Mastery of Story Setting 3: Make your setting engaging.
Practice: A great starting point is to turn to the work of a writer whose voice captures you every time, perhaps because the language is poetic (George R.R .Martin) or distinctive (Hunter S. Thompson) or full of personality (Austen). Focus on how setting (time, place, items and people present) is handled, and how the language adds to engagement rather than distracts. Once you’ve noticed alls this, put what you’ve learned to work. (f you have the facility to imitate a writer’s voice in a scene you create, that can be a great way to internalize high-level skills. Otherwise, just jump from your analysis to writing a setting for your own story.

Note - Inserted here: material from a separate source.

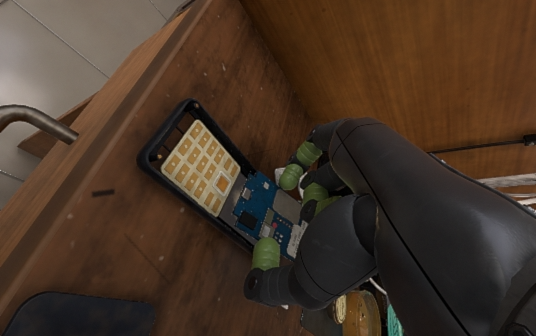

For those with well-developed styles, a good exercise is to move beyond voice to details noticed. If you can write about the room you are in (and time and people present), no matter how mundane, and make is interesting and distinctive by picking out something new, that’s powerful.

One more thing: see if in a setting you can surprise readers (fairly). Surprises delight and raise questions that can keep pages turning.